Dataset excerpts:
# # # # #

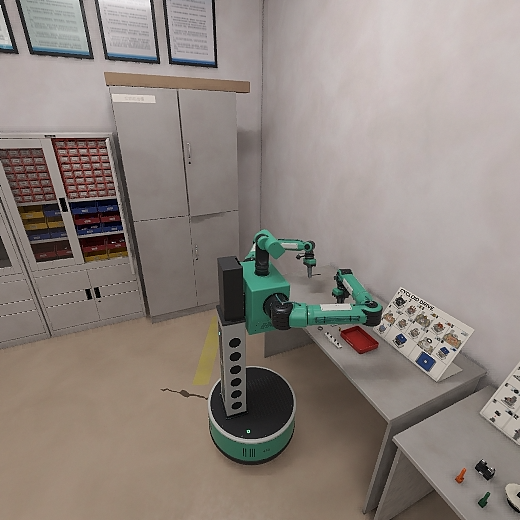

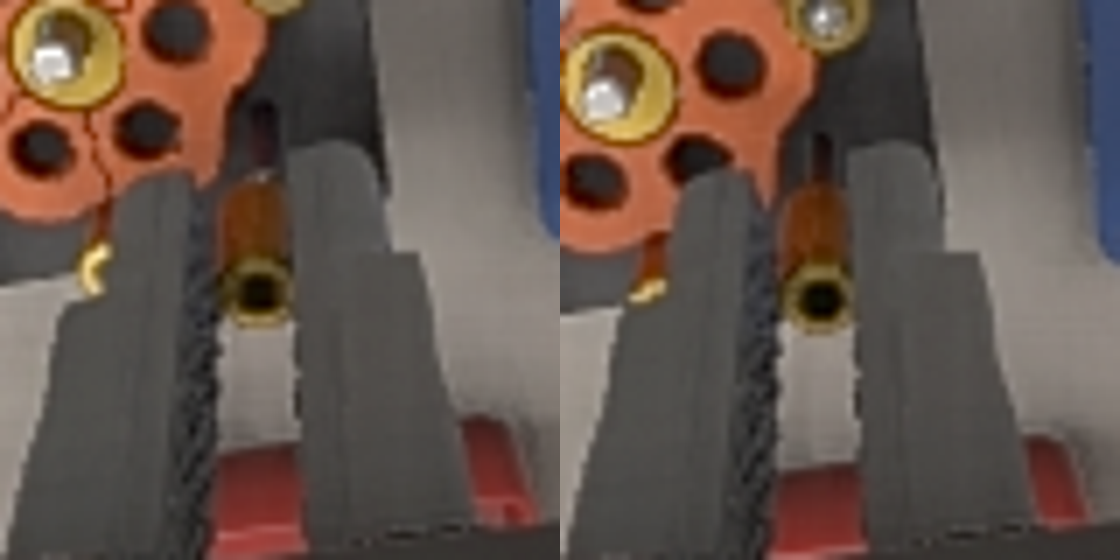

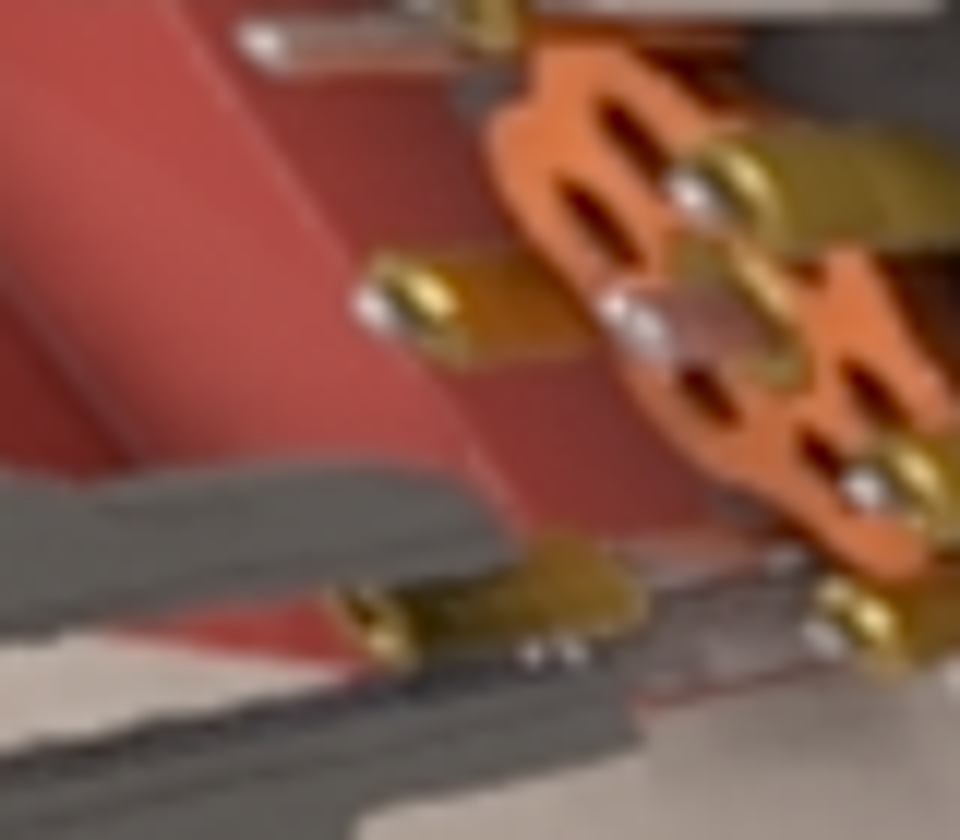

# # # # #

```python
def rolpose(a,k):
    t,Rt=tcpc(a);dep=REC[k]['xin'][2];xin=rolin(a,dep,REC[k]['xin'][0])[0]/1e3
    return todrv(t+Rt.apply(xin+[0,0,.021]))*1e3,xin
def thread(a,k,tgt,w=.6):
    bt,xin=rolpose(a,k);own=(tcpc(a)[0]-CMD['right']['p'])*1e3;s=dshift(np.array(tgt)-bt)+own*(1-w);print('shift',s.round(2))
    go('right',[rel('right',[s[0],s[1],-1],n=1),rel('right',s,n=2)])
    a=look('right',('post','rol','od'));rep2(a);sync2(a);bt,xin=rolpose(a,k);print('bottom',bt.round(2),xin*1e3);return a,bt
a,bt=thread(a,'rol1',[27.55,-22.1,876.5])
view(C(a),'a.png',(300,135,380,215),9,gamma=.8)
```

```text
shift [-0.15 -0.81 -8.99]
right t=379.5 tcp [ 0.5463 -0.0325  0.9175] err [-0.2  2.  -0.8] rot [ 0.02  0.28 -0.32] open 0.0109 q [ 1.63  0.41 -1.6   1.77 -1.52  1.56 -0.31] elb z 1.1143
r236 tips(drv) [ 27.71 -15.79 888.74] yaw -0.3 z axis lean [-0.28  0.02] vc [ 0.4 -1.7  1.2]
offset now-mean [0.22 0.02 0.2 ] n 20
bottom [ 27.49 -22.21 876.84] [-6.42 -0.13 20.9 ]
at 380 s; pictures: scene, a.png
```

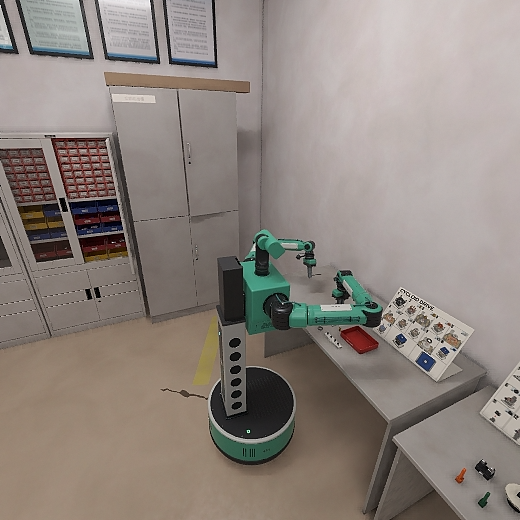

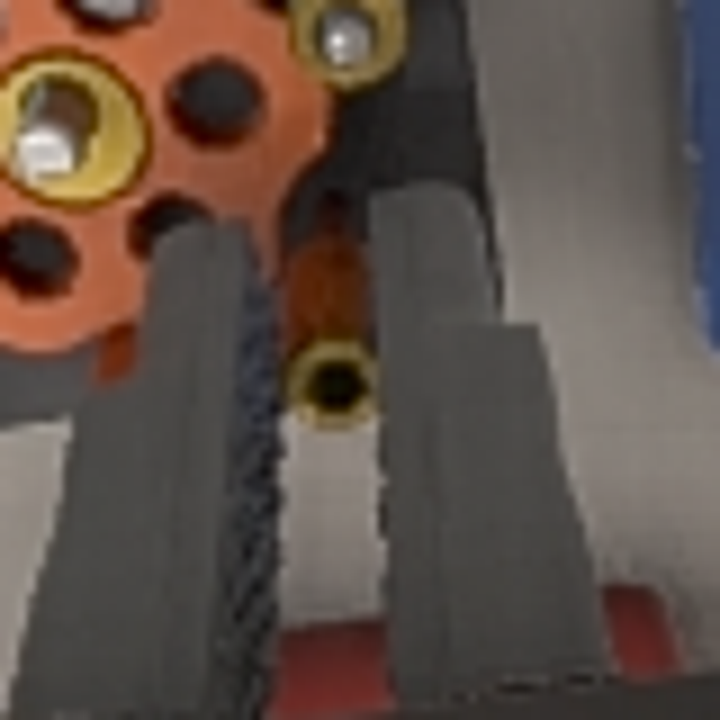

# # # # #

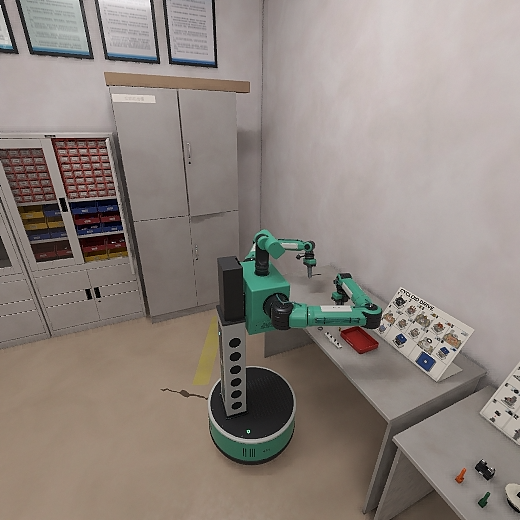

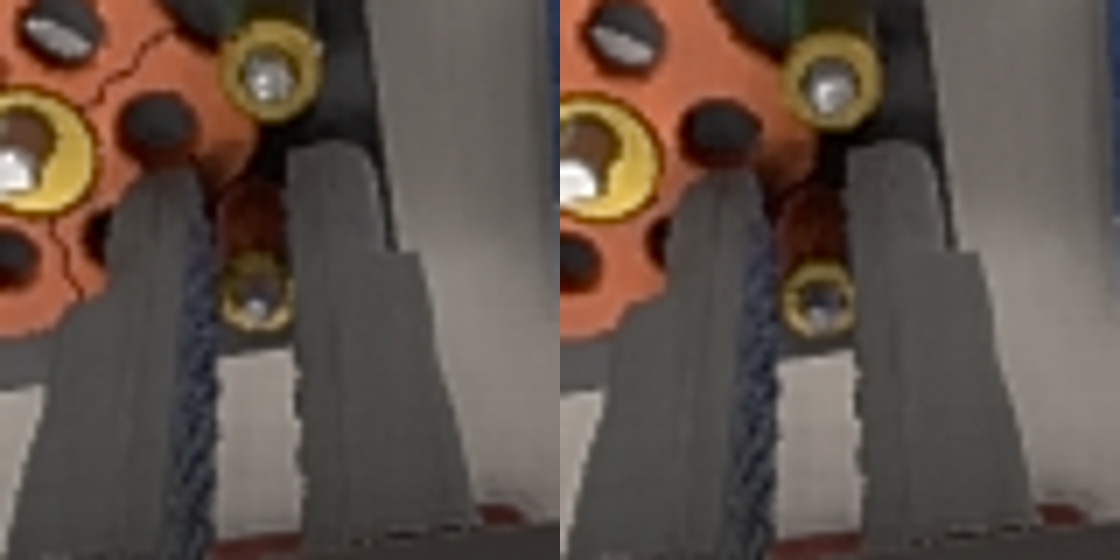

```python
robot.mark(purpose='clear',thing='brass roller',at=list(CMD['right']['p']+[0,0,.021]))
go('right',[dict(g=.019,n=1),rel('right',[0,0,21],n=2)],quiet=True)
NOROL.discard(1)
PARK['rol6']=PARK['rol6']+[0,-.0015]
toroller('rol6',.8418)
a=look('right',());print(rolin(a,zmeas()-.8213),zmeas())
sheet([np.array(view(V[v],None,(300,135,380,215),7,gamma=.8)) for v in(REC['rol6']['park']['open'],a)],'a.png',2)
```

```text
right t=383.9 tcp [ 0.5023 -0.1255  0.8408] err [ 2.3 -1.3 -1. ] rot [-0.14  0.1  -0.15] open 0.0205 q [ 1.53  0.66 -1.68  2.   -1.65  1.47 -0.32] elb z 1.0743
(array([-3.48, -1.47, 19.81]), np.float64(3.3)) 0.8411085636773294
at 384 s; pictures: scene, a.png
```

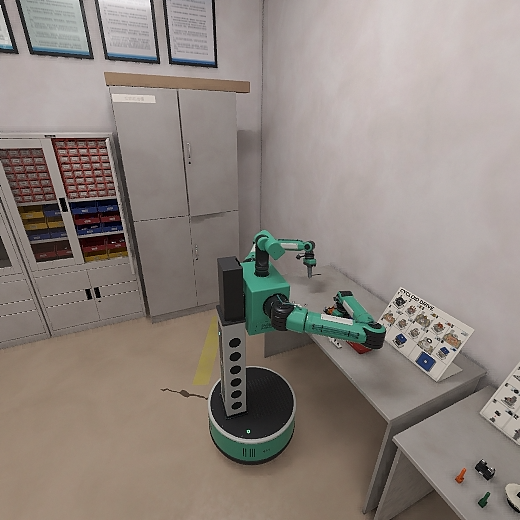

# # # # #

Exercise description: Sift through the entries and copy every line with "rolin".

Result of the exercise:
    t,Rt=tcpc(a);dep=REC[k]['xin'][2];xin=rolin(a,dep,REC[k]['xin'][0])[0]/1e3
a=look('right',());print(rolin(a,zmeas()-.8213),zmeas())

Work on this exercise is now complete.